What is MVT?
MVT (Model-View-Ticker) is an architecture for canvas and game applications that separates state from presentation, giving you deterministic models you can unit test, stateless views you can swap, and frame-consistent rendering across the board.
Next: Architecture Overview
The Problem
Canvas and game applications are hard to structure well. State, rendering, and timing tend to tangle together into code that is difficult to test, debug, or extend.
Consider a simple game entity that moves across the screen. Without architecture, the movement logic, the sprite positioning, the animation timing, and the input handling all live in the same place. A bug in movement logic requires understanding the rendering code to diagnose. Adding a second view of the same data (e.g. a minimap) means duplicating state-reading logic. Testing the movement means setting up a full rendering context.
These problems get worse as the application grows. More entities, more interactions, more visual effects - each one adds to the tangle.
The Solution
MVT solves this by splitting the application into three layers with strict contracts between them:
| Layer | Responsibility | One-sentence rule |
|---|---|---|
| Model | State and domain logic | Owns all state; advances only via update(deltaMs) |
| View | Presentation and rendering | Reads state, updates presentation; holds no state of its own |
| Ticker | Frame loop and timing | Calls update() then refresh() then renders, every frame |
Each layer has a clear job and a clear boundary. Models don't know views exist. Views don't decide what happens next. The ticker orchestrates them without containing any domain logic or rendering code.
What You Get
Keeping the three layers separate produces concrete, practical benefits:
- Deterministic models you can test. Call
update(16)three times, assert the state. No rendering context required, no timing uncertainty, no flaky tests. - Stateless views you can swap. The same model can drive a Pixi.js canvas, a terminal renderer, or a test harness. Views are interchangeable because they only read state - they don't own any.

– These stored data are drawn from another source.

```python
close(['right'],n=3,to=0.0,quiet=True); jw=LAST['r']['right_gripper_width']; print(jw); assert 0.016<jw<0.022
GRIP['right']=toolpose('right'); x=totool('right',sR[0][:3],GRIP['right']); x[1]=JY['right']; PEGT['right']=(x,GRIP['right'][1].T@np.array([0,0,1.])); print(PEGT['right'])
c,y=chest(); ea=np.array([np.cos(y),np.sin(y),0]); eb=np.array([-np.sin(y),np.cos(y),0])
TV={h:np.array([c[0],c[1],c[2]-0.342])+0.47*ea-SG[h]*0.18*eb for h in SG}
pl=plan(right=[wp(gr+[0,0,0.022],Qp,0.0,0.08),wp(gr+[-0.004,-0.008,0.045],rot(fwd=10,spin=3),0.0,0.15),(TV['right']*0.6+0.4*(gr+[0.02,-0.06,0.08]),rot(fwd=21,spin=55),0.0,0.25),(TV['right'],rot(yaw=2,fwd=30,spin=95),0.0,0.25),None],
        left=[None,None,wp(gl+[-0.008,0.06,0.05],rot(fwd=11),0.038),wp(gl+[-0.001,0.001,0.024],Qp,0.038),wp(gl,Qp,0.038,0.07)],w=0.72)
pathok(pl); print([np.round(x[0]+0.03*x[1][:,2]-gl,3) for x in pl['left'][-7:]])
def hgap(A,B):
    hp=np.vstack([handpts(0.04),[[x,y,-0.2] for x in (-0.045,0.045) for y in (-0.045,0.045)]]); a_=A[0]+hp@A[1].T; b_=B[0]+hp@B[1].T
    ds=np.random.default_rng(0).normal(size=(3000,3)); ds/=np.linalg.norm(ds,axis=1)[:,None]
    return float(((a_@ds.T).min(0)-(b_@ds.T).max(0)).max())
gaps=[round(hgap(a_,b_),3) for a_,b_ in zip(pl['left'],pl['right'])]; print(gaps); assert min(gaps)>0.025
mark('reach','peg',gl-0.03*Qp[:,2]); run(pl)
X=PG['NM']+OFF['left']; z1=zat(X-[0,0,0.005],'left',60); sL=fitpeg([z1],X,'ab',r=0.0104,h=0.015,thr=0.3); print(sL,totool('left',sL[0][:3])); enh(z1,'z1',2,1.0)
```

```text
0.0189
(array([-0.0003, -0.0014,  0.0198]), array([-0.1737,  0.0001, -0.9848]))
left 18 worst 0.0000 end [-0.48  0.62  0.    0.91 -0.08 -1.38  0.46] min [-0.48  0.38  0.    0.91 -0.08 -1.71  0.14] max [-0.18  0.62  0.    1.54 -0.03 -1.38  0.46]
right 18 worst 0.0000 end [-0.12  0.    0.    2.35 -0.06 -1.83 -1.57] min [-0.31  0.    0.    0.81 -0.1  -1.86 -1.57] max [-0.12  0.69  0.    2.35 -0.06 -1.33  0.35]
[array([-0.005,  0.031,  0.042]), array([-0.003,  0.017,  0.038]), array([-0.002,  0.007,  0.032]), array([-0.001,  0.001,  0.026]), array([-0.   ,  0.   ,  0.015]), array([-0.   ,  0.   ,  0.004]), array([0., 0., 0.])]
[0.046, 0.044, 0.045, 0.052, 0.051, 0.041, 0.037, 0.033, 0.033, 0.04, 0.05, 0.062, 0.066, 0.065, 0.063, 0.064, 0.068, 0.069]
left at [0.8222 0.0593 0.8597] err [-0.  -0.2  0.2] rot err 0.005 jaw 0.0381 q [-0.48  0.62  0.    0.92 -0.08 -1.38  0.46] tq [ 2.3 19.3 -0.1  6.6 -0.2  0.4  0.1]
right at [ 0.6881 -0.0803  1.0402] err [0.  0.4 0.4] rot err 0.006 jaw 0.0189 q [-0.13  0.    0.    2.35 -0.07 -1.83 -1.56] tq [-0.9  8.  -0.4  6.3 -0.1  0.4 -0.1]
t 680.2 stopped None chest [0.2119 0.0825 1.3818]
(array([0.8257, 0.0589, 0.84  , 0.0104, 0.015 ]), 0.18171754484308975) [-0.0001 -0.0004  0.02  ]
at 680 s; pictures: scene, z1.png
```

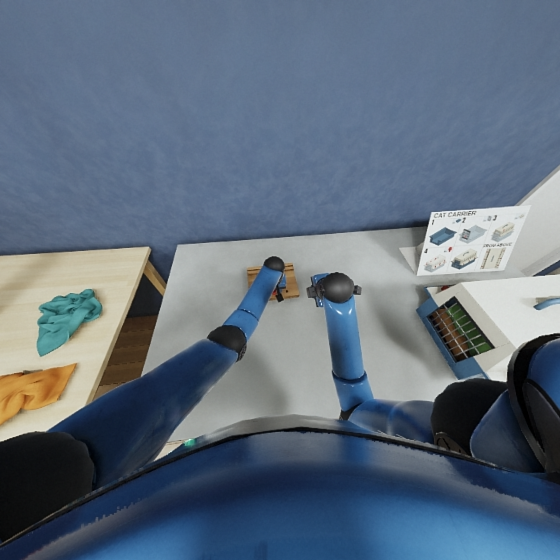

- Time control. Pause, slow-motion, fast-forward, frame-stepping, and replay all work by controlling what
deltaMsthe ticker provides. Models don't know or care. - Frame-consistent multi-view rendering. Multiple views can project from the same model state and are guaranteed to be in sync. The ticker updates all models before any view refreshes, so no view sees a half-updated world.
- Scalability. Add new features as new models/views without touching existing ones. Models and views compose hierarchically.
- Debuggability. No hidden timers or async state mutations to chase. Step through frames one at a time and inspect the model at each point.
How MVT Relates to Patterns You Know
If you have experience with UI architectures, MVT will feel familiar. It assembles proven ideas into a framework suited to frame-based applications:
| Pattern you know | MVT equivalent |
|---|---|
| MVC Model | Model - owns state and domain logic |
| MVC Controller | Ticker - orchestrates the frame loop |
| MVVM ViewModel | Bindings - the get*()/on*() contract between view and model |
| Passive View | View - reads state through bindings, holds nothing |
| React state | Model - single source of truth for domain state |
| React component | View - renders based on current state |
| Game loop | Ticker - update() then render() each frame |
requestAnimationFrame | What the ticker uses internally to drive the loop |
The key difference from typical UI architectures is that MVT is designed for continuous animation. There is no event-driven re-render; instead, the ticker drives a steady frame loop where models advance and views refresh every frame.
What This Project Is
This repository explores and illustrates MVT by building classic arcade games - Asteroids, Pac-Man, Dig Dug, Galaga, and more. Each game is a self-contained module with its own models, views, and data. The games are the proof; the docs are the explanation.
A Cabinet manages game selection and delegates to the active game session, much like an arcade cabinet switching between games.